Some young Chinese architects were training in Australia. "We have a number of young professionals who desire in the long term to return to their country and work there," said Mr Lane. "Our long term plan would be to have people benefit from our experience and what we have learned from 35 years of aged care architecture, and become able to apply it in their home country."

Australia can also assist in an advisory capacity as China is establishing the policies that will carry it into the future.

"The key issue for elderly staying in their homes is that the building must support them," said Mr Lane. "For example, if the only option for bathing is to use a bath, someone with a disability may have difficulties with ongoing hygiene because they can't easily get into the bath. They could end up being institutionalised for that one problem, whereas they can still care for themselves in every other way. We are looking at developing building guidelines and other strategies to enable newer buildings to take account of those sort of impediments."

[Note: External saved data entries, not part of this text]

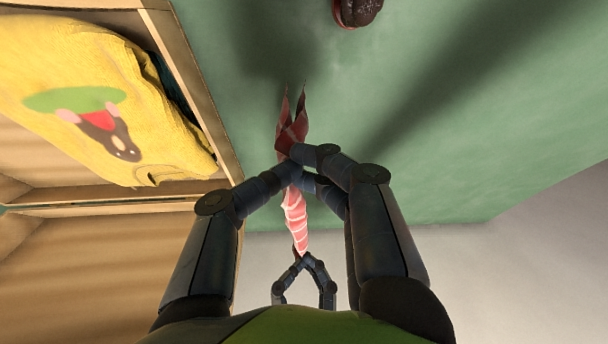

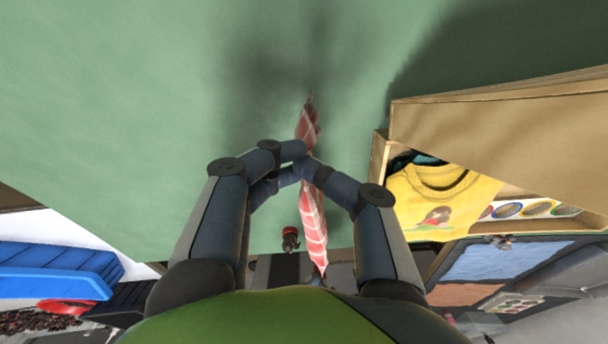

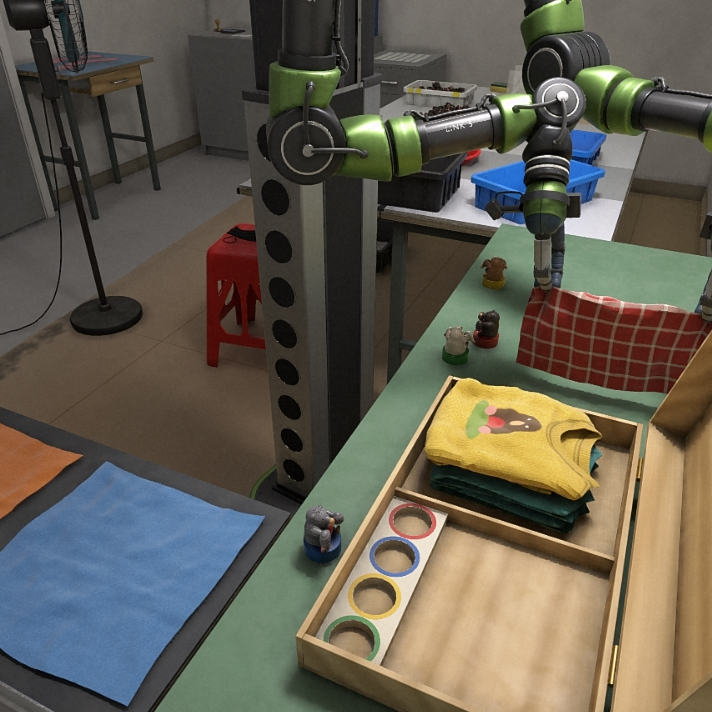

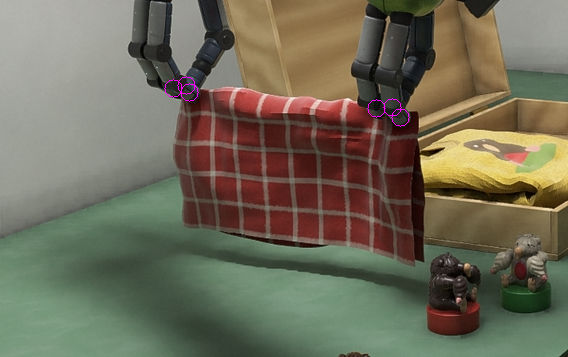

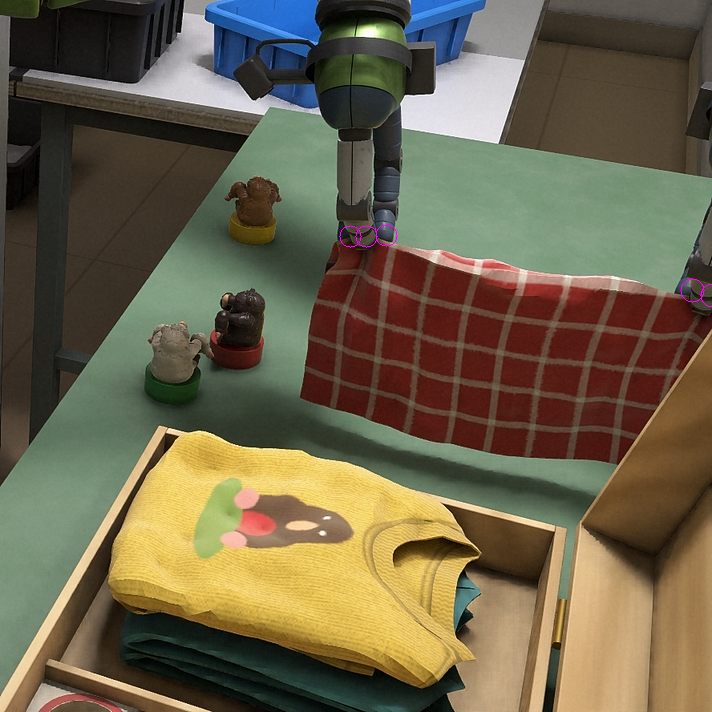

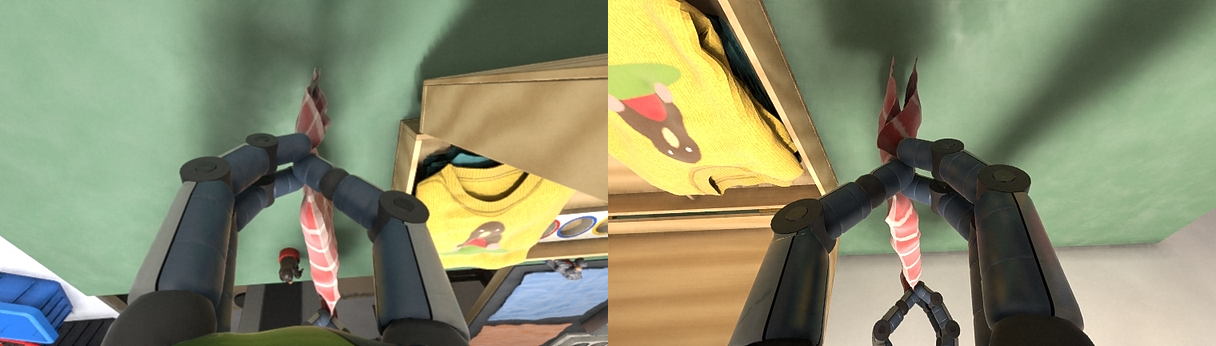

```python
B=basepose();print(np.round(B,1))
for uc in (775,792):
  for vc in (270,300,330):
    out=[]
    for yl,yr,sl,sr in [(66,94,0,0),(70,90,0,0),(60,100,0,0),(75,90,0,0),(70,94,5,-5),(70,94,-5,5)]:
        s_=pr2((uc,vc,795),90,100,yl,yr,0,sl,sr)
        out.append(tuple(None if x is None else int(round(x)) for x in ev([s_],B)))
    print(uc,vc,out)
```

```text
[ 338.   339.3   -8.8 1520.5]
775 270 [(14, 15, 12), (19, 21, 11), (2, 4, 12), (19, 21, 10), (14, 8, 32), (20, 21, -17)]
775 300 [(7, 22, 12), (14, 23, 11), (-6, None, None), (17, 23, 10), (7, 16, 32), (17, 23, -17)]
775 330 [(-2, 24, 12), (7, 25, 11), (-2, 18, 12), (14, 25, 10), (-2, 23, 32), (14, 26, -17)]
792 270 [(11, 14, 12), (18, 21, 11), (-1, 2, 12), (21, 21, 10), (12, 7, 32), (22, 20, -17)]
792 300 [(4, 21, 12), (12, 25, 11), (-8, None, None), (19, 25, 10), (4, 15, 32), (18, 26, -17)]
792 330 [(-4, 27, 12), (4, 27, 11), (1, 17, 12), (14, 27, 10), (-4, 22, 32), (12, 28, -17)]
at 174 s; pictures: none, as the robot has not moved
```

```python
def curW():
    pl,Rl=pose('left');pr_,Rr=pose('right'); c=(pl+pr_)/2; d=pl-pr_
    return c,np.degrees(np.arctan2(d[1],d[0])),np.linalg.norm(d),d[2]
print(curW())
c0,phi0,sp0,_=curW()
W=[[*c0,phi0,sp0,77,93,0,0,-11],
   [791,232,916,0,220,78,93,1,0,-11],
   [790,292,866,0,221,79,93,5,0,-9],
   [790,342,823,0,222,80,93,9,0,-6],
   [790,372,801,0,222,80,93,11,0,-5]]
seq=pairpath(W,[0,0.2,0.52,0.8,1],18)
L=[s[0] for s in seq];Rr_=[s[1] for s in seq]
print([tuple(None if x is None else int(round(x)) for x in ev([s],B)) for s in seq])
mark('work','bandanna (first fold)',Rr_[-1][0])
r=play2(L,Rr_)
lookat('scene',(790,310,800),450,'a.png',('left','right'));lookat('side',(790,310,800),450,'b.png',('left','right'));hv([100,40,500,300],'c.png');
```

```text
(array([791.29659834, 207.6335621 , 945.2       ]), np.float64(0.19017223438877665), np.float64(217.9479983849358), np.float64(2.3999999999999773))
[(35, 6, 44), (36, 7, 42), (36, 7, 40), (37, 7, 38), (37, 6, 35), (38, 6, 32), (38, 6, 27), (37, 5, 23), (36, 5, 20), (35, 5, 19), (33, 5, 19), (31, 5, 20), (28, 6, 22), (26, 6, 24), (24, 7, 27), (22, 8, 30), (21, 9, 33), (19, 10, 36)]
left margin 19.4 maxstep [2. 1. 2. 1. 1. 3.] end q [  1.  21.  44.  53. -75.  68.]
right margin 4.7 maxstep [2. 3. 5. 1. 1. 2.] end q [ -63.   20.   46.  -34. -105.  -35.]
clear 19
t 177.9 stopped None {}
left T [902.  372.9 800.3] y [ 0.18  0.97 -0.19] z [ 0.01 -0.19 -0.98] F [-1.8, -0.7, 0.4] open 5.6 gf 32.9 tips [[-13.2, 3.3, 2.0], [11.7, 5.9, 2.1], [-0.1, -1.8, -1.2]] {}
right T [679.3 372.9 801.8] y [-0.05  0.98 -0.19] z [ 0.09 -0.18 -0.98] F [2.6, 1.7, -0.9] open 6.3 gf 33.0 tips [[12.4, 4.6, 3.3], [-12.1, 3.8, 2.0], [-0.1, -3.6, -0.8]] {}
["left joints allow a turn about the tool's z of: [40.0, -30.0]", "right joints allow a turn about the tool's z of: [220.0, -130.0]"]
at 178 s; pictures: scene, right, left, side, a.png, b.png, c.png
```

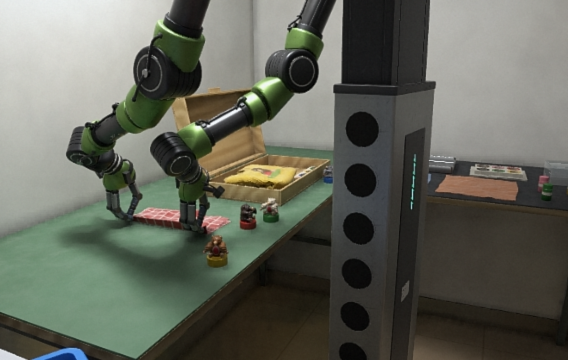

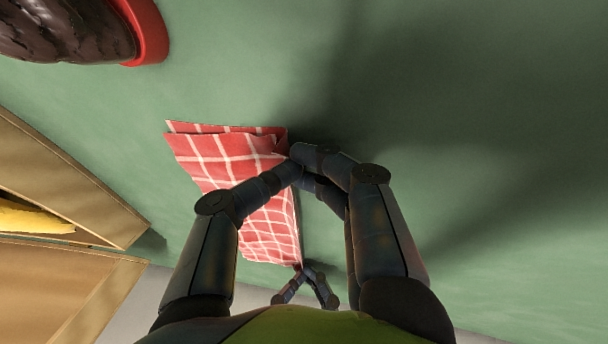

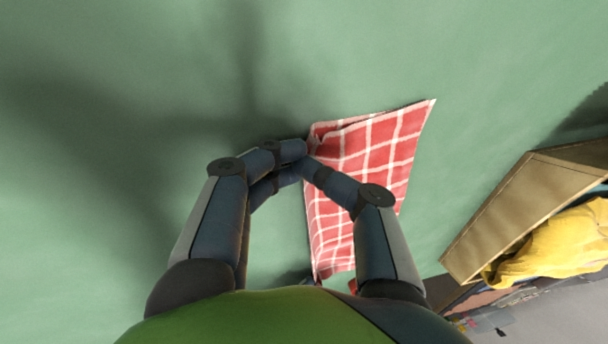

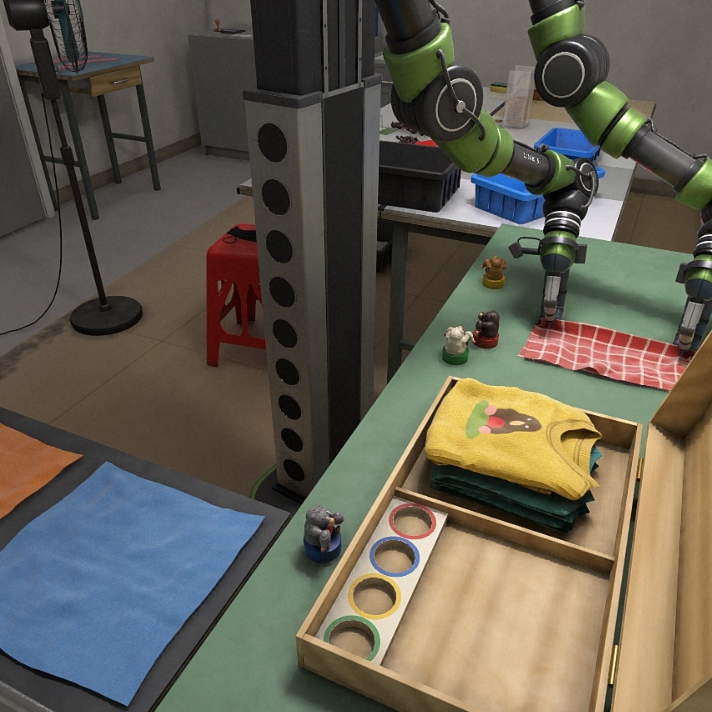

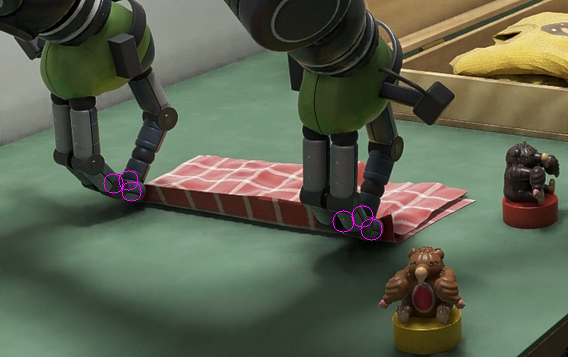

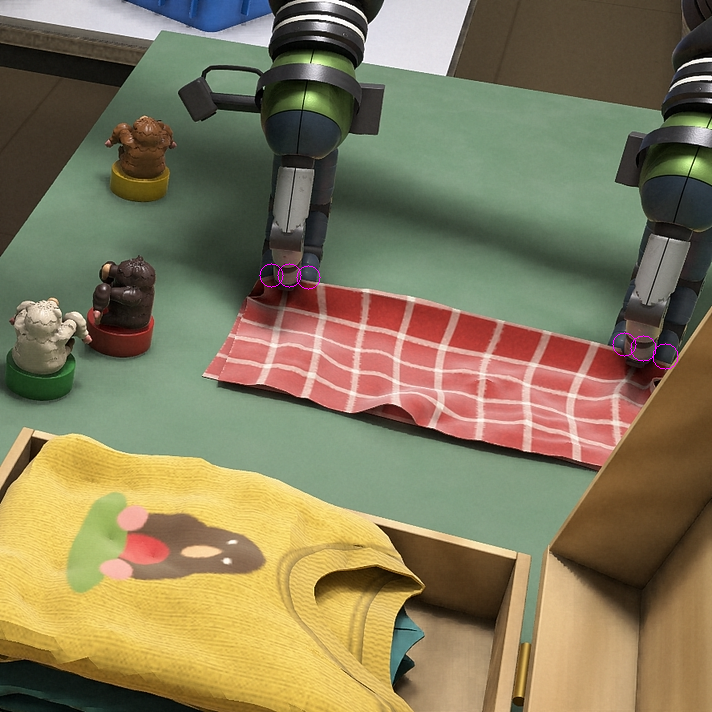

Integrating eldercare into the community is an area where government regulations can help. "For example, rather than build a 300 bed nursing home in a community," said Mr Lane, "you could mandate in the building code that for each 5000 units built, there must be 500 units designed for the elderly, integrated within the residential clusters or towers. In the base of the towers there can be smaller medical services, so that instead of people coming to a separate medical facility, the medical facility goes to the people."

"World experience tells us that this may initially be more expensive, but it's more caring and you don't need to build health infrastructure that becomes redundant over time," he said. "Because the Chinese economy is growing so quickly, and people's life expectations are growing with it, non-integrated eldercare facilities can become outdated. Integrated eldercare will be more relevant and less expensive in the long term, because it's actually a house, not a hospital."